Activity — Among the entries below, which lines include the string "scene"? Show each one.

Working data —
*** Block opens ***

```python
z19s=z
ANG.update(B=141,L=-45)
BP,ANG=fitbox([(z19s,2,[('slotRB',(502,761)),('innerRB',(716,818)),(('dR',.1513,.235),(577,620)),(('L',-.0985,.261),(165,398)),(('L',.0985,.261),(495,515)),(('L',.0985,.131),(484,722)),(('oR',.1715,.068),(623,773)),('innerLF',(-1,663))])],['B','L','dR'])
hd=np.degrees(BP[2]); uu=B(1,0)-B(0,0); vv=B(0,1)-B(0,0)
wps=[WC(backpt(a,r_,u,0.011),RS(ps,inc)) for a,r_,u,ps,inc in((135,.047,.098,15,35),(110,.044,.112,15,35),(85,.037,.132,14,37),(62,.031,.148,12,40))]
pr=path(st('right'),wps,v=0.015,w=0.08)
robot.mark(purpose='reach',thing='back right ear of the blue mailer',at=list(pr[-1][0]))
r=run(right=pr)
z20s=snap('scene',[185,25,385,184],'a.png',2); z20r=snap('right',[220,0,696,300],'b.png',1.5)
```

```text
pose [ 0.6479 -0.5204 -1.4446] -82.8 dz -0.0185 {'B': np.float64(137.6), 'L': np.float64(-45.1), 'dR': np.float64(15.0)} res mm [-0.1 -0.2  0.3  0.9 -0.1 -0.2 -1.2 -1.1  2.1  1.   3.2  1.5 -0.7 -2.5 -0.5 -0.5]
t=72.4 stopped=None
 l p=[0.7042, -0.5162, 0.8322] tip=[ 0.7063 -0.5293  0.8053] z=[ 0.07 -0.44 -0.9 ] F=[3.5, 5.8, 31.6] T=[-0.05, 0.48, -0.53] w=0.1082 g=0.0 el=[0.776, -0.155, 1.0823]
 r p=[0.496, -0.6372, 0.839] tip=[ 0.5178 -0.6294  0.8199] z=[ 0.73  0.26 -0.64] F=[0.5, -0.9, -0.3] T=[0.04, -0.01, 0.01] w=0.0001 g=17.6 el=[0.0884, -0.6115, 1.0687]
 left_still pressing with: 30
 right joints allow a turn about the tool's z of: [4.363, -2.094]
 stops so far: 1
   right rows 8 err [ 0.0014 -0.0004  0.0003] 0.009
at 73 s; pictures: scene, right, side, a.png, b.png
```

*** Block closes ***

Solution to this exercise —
z20s=snap('scene',[185,25,385,184],'a.png',2); z20r=snap('right',[220,0,696,300],'b.png',1.5)
at 73 s; pictures: scene, right, side, a.png, b.png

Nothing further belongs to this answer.